The EQUUS Foundation is pleased to announce the 2021 recipient of the Samantha “Sam” Calzone Memorial Award is Centenary University. Established in tribute to the life of Samantha Calzone and her everlasting passion for horses, the award recognizes an institution of higher learning offering equine studies and/or equine athletics programs that ensures that the quality of life of its equine partners is paramount. Preference is given to institutions of higher learning that offer both equine studies and collegiate athletic activities.
The recipient will receive a $2,500 grant from the EQUUS Foundation to be used to specifically underwrite horse care costs such as veterinary, dental, and farrier care, horse feed, supplements, bedding, horse gear, equipment, and supplies as well as alternative treatments and interventions or to assist in re-homing horses when they are no longer able to participate in the institution’s equine studies and/or intercollegiate athletic activities.
Centenary University’s Equine Studies Department is, for many students, the first stop on the way to a lifetime of success and achievement in the equine industry. The University offers a diverse selection of programs, including a bachelor’s degree in Equine Studies, Equine Science, Equine Training and Instruction, Animal Health Pre-Vet Track, Equestrian Media and Public Relations, and Equine Business Management; an associate’s degree in Equine Studies, a Therapeutic Riding program and equine athletic programs are also offered.
Centenary strives to balance quality time in the classroom with ample opportunities for students to apply lessons in a practical setting. The faculty and staff at Centenary recognize that the program’s horses play a central role in student development.

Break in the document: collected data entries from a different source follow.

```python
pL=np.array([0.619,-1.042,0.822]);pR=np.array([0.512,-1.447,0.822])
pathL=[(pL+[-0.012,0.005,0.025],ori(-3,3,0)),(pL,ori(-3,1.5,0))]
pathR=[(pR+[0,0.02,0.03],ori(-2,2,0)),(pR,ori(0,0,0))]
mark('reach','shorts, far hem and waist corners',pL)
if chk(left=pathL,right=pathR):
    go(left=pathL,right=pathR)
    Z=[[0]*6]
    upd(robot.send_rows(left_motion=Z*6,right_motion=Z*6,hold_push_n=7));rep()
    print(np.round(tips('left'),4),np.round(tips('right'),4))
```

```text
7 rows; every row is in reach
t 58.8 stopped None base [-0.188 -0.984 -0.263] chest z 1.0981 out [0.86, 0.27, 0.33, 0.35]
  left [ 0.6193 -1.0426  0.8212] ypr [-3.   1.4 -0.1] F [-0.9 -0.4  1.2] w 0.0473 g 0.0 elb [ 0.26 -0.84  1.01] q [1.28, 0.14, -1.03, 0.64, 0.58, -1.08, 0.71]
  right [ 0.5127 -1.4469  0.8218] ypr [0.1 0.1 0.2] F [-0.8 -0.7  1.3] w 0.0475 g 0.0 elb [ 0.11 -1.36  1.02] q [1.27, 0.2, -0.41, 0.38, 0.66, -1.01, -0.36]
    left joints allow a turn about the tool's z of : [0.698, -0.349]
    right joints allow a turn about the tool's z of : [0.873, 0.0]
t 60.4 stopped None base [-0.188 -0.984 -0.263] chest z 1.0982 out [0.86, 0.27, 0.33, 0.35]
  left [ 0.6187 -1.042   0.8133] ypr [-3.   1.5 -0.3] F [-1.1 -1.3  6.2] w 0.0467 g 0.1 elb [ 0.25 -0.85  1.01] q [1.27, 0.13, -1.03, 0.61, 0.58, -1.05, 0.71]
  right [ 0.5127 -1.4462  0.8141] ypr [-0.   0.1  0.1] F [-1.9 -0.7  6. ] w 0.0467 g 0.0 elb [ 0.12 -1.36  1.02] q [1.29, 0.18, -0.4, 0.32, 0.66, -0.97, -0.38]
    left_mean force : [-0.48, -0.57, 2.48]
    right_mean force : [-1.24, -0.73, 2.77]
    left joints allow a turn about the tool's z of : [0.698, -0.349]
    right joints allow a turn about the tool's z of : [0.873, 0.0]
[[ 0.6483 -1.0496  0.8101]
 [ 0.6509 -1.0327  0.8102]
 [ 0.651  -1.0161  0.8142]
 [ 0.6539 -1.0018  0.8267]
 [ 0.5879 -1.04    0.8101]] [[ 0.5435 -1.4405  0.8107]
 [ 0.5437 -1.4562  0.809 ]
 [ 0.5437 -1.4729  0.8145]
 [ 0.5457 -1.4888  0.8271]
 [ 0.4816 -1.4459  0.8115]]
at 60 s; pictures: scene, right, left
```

The University’s robust herd of about 90 donated horses allows instructors to match students with appropriate horses and rotate mounts often so that they can work on targeted skills. In addition, Centenary’s faculty members bring the unique perspective that comes from being practicing professionals within their respective fields. The herd receives the highest standard of care, with a licensed veterinarian serving as a faculty member, and a veterinary technician, facility manager and assistant facility manager on staff full time.
To ensure the welfare of each horse, Centenary carefully reviews the use of all animals in student research projects, riding instruction and other coursework through its Animal Care and Use Committee application process. The University also institutes a careful screening process for all horses being donated or rehomed, thereby maintaining the same high standard of care for active and retired program horses alike.
Designed to prepare students for everything from pre-veterinary admission to careers in fields like business management, horse training, media and public relations, Centenary has a place for every aspiring equine professional to receive a comprehensive education in the care and management of the horse.
Samantha Calzone (1996-2019)
On Sept. 16, 2019, Samantha Marie Pritchard Calzone passed away doing what she loved most in this life – riding horses.
Equipped with passion, the knowledge arising from her BS in equine studies from the University of Connecticut (UConn) and her Masters from Hartpury University in England, and the leadership skills she gained from serving as Captain of the UConn Equestrian Team, Samantha hoped to dedicate her life to improve the lives of horses.
“While the loss of Samantha will always be unimaginable to Samantha’s family and those who deeply loved her, we hope that Samantha’s legacy will be to inspire others to seek the knowledge that is needed to elevate the equine profession and to create a reality to ensure that safe solutions exist for both horses and people,” said Lynn Coakley, President, EQUUS Foundation.